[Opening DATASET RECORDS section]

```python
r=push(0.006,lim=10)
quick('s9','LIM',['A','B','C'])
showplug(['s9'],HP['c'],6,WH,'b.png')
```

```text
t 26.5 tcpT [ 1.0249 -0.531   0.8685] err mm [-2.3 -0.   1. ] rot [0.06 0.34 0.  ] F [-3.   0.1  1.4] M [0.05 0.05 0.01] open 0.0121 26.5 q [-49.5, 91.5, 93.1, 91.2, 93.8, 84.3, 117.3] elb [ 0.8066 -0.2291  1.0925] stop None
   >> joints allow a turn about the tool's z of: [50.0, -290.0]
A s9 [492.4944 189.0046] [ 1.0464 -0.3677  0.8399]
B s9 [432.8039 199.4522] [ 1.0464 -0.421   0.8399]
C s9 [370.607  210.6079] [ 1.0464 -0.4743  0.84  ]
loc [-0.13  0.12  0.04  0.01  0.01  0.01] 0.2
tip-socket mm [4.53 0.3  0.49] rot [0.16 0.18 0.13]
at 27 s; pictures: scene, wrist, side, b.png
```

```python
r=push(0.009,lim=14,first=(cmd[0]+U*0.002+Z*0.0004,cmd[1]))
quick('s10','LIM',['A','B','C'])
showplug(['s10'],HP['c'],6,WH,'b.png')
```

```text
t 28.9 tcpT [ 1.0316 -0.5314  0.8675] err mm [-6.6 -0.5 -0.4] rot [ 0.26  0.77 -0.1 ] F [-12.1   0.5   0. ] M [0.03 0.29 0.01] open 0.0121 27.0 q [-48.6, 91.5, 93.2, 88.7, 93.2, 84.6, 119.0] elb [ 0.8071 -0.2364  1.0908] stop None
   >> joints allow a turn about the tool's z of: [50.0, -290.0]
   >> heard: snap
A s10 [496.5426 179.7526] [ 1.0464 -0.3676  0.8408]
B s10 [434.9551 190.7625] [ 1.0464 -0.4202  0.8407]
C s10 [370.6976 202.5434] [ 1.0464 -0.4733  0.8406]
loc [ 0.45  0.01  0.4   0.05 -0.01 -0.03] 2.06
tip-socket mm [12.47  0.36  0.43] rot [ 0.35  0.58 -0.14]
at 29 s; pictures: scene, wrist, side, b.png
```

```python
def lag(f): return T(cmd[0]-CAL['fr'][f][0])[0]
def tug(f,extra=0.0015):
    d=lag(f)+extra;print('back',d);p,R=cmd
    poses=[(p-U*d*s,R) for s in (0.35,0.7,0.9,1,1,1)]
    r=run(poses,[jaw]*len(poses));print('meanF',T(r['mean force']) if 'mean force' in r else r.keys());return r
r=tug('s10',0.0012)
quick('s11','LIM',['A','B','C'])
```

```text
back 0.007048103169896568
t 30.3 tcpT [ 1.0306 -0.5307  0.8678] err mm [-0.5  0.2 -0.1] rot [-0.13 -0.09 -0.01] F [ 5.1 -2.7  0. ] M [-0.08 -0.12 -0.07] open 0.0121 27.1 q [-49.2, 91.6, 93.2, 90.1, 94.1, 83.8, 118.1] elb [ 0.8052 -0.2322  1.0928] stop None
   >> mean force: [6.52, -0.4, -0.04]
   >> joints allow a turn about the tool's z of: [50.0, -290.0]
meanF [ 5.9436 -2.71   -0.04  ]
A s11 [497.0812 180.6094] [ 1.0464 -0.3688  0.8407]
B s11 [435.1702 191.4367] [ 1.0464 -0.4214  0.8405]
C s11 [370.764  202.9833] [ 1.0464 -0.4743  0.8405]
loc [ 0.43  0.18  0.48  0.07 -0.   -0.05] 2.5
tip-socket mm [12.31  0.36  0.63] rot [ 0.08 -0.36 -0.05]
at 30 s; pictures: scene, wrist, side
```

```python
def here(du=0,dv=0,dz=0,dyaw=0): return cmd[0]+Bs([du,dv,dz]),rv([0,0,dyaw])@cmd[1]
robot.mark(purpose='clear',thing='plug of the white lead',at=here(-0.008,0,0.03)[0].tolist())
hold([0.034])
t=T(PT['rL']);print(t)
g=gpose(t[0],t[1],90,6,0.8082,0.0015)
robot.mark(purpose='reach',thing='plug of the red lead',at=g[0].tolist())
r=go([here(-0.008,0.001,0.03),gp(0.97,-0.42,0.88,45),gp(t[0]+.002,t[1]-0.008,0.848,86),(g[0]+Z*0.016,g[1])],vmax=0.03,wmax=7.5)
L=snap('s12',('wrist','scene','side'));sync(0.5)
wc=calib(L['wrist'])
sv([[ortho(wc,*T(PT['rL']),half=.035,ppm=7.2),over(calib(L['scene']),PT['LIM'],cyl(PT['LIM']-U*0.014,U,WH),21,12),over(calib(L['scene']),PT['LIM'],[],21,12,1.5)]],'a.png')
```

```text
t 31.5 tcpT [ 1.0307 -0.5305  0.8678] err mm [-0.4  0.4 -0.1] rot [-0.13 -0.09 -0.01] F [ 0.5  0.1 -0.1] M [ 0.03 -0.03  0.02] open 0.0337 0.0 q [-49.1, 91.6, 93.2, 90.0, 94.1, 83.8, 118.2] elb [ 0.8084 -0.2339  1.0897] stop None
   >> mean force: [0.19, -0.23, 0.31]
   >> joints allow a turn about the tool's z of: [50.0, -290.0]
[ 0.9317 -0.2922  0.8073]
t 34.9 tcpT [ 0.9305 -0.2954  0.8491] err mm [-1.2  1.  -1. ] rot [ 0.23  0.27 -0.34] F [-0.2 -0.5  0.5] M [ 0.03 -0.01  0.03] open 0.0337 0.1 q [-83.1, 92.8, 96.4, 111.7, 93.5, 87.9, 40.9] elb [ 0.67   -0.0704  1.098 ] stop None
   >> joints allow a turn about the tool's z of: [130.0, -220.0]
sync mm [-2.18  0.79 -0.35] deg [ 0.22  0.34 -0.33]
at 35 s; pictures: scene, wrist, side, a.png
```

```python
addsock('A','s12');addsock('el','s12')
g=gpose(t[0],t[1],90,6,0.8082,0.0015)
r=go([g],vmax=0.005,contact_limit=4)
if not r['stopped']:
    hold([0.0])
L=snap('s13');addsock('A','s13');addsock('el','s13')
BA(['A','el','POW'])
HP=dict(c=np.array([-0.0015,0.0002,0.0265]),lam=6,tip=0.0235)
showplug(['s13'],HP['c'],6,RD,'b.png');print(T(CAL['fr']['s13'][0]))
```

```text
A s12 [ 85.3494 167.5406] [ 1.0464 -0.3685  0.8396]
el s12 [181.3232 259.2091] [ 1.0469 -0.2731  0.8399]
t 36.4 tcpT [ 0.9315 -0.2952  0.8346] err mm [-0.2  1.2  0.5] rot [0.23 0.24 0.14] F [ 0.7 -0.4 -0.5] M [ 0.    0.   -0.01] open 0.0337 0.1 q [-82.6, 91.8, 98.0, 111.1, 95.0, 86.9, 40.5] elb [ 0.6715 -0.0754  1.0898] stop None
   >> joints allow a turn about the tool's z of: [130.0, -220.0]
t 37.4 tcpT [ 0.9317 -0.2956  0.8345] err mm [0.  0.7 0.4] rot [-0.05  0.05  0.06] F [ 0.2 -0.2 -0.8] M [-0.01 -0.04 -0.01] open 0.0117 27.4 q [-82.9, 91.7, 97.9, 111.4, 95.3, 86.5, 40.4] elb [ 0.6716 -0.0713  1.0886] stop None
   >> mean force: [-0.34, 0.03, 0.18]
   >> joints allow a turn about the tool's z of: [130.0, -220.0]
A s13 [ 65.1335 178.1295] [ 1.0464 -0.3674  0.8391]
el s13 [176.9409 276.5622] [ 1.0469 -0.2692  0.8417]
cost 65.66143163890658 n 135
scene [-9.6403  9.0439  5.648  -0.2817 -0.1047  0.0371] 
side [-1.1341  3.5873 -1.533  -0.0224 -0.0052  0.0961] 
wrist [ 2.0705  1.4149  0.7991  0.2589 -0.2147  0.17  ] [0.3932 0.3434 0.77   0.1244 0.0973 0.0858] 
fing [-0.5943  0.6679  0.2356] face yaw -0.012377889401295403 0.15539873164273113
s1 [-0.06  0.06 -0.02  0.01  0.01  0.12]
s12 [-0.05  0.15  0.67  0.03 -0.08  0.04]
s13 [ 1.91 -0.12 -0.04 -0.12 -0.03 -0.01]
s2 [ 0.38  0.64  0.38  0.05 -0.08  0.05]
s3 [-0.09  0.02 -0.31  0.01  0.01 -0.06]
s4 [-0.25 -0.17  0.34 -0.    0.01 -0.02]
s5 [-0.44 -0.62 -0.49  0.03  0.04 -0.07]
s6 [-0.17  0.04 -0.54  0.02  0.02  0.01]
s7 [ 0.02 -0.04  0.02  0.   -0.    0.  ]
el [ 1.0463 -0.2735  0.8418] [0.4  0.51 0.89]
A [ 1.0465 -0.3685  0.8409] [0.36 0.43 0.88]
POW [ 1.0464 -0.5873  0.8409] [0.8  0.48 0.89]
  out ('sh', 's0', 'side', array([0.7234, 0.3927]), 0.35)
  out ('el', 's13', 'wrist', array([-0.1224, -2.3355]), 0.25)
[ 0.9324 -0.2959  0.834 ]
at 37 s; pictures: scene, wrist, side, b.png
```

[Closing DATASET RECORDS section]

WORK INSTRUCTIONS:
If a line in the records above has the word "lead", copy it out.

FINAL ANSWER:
robot.mark(purpose='clear',thing='plug of the white lead',at=here(-0.008,0,0.03)[0].tolist())
robot.mark(purpose='reach',thing='plug of the red lead',at=g[0].tolist())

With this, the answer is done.